Tom~
Certainly thousands of duckboats have been 'glassed with polyester resin. I'll be refurbishing my Great South Bay Scooter later this spring - it was 'glassed by my Dad in 1954. The glass is still sound - just been painted too many times.
Is your boat plywood? Better chance for success if yes.
Either way, I do not think you can or want to thin the polyester resin. Key is to be sure you use laminating (unwaxed) resin, not the usual stuff you buy (boat supply, auto body) that's intended for the top coat. It has wax in it, which floats to the surface during cure and allows for the resin to harden (polyester only cures in an air-free environment). This is necessary whenever you want or need to sand/grind.
So, I would:
1) Coat entire hull with unwaxed resin.
2) Once it's reasonably hard (it will stay somewhat tacky), roll on a second coat of unwaxed resin.
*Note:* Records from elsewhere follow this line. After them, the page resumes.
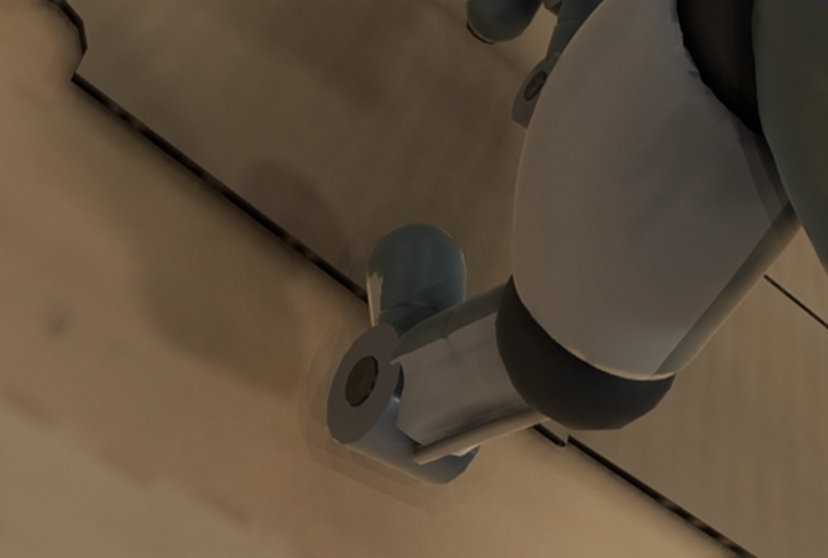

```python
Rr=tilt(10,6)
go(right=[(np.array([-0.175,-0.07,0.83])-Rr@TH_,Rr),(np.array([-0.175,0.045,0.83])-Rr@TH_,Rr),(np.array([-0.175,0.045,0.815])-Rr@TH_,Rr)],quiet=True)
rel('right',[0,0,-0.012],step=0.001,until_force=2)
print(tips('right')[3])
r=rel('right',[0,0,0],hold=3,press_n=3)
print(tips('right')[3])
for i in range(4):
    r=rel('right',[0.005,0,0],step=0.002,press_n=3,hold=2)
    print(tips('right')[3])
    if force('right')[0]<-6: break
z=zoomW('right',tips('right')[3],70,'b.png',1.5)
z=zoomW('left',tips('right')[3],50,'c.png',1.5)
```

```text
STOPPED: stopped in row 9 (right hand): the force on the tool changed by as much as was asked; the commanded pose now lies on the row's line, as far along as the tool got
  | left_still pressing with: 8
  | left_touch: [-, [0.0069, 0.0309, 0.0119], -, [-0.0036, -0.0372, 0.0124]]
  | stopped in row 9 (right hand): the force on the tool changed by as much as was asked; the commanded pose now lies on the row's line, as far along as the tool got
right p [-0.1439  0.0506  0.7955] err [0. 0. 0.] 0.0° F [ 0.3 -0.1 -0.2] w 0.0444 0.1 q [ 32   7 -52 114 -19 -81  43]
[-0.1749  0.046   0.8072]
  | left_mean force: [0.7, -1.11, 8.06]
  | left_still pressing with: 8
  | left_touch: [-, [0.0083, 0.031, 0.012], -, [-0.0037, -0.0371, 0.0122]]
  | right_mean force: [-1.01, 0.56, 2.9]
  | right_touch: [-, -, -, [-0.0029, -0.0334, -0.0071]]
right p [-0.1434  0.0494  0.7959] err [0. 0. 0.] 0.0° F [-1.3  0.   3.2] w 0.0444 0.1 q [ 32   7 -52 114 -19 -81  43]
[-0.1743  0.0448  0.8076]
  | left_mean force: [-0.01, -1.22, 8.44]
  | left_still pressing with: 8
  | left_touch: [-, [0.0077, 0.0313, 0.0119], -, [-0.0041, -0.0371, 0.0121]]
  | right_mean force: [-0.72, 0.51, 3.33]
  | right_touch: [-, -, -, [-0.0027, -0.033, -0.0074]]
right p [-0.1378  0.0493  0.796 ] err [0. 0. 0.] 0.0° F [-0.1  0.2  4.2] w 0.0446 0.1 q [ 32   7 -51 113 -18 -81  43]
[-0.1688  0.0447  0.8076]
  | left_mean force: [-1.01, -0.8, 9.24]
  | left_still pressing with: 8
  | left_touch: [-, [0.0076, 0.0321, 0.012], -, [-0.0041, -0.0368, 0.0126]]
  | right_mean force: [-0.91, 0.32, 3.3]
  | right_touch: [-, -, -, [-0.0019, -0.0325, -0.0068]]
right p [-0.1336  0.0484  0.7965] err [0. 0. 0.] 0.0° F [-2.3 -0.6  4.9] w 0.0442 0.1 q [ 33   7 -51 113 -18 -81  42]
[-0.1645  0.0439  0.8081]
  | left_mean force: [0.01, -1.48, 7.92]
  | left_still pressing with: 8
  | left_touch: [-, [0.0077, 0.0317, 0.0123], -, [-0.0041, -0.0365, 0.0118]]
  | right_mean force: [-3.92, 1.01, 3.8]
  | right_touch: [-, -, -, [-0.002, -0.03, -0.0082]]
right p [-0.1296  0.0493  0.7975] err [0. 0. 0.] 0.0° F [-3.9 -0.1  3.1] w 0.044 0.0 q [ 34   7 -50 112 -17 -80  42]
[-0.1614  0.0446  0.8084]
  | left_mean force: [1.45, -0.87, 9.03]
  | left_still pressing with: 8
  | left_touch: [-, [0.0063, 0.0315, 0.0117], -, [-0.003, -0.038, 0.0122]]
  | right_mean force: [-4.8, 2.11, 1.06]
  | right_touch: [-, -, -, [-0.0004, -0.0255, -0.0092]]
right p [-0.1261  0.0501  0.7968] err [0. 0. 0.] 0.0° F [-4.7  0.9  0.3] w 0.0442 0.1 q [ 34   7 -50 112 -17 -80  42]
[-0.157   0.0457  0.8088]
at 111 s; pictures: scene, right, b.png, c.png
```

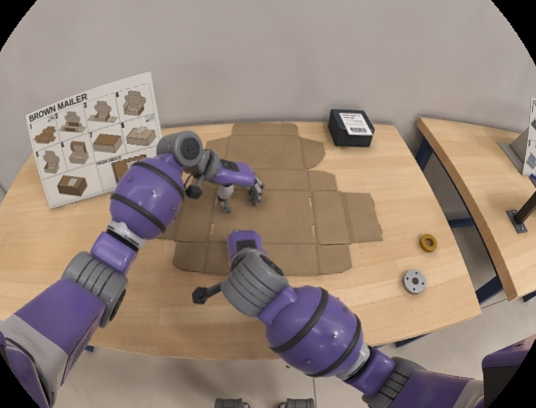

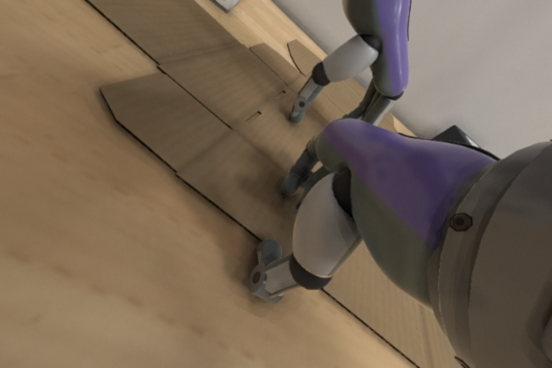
3) Lay your cloth (6 ounce or 10 ounce) onto the wet resin.
4) Wet out any unsaturated (silvery) spots with unwaxed resin.
5) Once that cures, roll on a final coat of waxed resin.
Again, if you need to grind seams or darts or corners, do so only after after applying waxed resin and letting it cure (heat and/or sunlight helps). The unwaxed (laminating) resin never gets hard enough to grind - you'll just gum up lots of sanding discs.
One other thing: When I have to use polyester, I do it outside. I have heard that, if you can smell it, it's killing you. That may or may not be an overstatement, but I enjoy the "fragrance" only in low doses. It'll linger in a shop for months or years.